Neag Maria Adriana, Mitre Andrei Otto, Pomana Irina Georgiana, Velescu Maria Amalia, Militaru Claudia, Nagy Georgiana, Melincovici Carmen Stanca
Department of Pharmacology, Toxicology and Clinical Pharmacology, Iuliu Hatieganu University of Medicine and Pharmacy, 400337 Cluj-Napoca, Romania.
Department of Morpho-Functional Sciences, Discipline of Pathophysiology, Iuliu Haţieganu University of Medicine and Pharmacy, 400012 Cluj-Napoca, Romania.
Diseases. 2025 Aug 7;13(8):250. doi: 10.3390/diseases13080250.

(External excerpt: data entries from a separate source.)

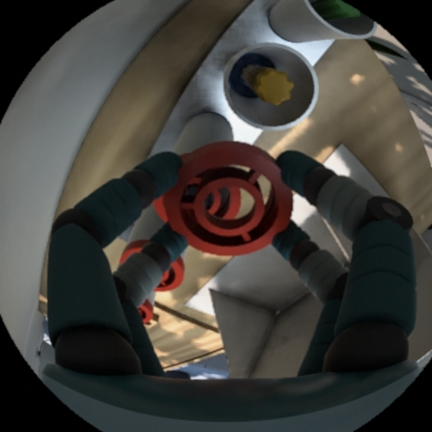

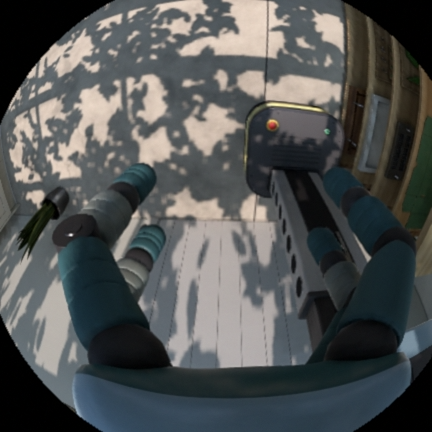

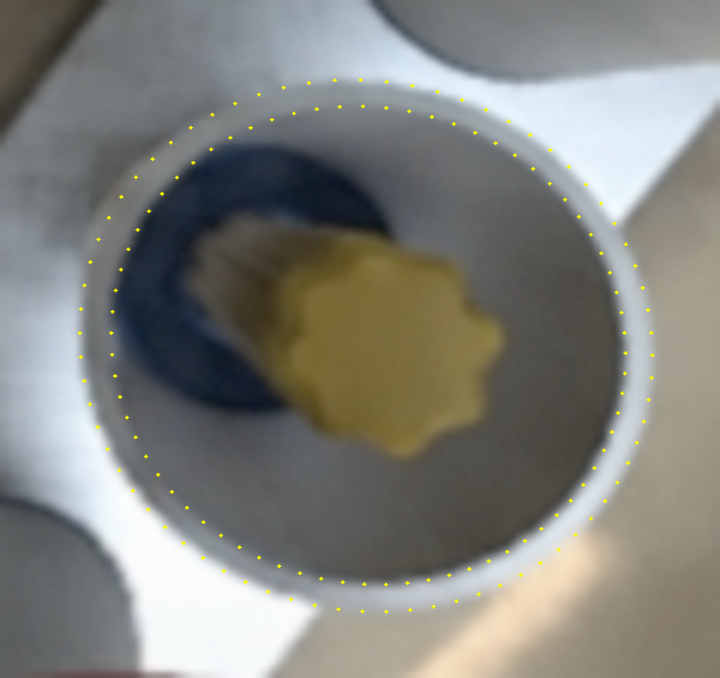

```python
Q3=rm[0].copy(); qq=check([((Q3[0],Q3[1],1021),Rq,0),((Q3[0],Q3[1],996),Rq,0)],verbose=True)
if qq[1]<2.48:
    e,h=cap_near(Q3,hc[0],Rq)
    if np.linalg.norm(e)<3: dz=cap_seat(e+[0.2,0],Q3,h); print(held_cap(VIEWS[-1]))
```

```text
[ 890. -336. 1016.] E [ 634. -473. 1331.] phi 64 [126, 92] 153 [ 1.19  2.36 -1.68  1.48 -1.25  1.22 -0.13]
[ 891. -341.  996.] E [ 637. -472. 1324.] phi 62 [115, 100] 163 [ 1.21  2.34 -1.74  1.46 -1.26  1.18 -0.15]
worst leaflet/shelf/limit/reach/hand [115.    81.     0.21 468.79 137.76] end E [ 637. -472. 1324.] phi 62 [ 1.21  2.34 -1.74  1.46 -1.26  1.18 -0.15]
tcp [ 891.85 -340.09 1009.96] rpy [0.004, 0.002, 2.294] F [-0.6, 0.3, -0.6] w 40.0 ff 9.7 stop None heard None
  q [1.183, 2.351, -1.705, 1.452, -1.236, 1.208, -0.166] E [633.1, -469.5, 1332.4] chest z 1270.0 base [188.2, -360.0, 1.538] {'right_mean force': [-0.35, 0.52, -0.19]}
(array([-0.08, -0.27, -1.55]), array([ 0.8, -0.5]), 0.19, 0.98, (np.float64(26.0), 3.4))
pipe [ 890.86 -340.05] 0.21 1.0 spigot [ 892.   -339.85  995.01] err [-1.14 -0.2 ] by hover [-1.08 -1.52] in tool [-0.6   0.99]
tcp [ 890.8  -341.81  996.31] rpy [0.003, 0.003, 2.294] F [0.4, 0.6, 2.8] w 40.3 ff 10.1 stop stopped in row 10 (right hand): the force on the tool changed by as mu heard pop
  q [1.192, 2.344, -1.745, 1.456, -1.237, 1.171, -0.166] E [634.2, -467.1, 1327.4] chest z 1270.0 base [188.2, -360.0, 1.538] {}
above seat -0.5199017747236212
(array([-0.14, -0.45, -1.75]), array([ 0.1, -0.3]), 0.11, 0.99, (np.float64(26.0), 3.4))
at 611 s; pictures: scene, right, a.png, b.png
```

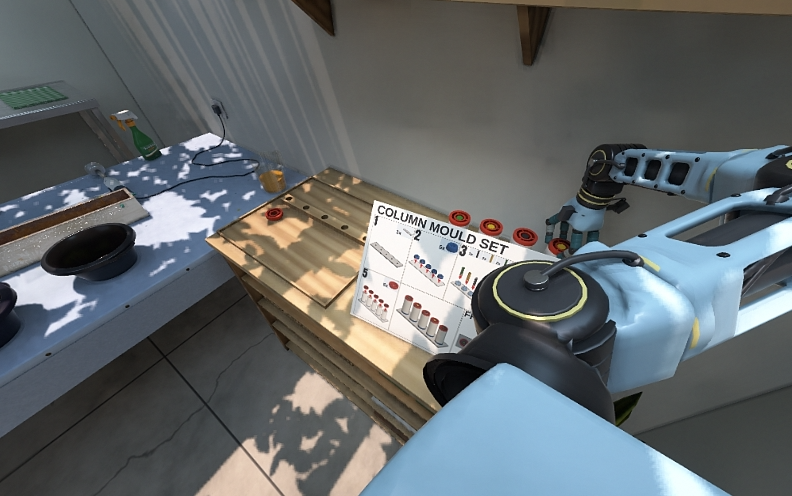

Critical illness profoundly disrupts the gut microbiota leading to a state of dysbiosis characterized by reduced microbial diversity and overrepresentation of pathogenic taxa such as Enterobacteriaceae and Proteobacteria. This dysbiotic shift compromises gut barrier integrity and modulates immune responses, contributing to systemic inflammation and increasing susceptibility to nosocomial infections and multi-organ dysfunction. Nutritional strategies in the ICU significantly influence the composition and function of the gut microbiota. Enteral nutrition supports the maintenance of microbial diversity and gut mucosal health, whereas parenteral nutrition is associated with mucosal atrophy and further microbial imbalance. Emerging interventions, including the administration of probiotics, prebiotics, synbiotics, and fermented products like kefir, show promise in restoring microbial equilibrium and improving patient outcomes. This review presents current evidence on the alterations of the gut microbiota in critically ill patients, explores the systemic consequences of dysbiosis, and evaluates the impact of nutritional and microbiota-targeted therapies in improving patient outcomes.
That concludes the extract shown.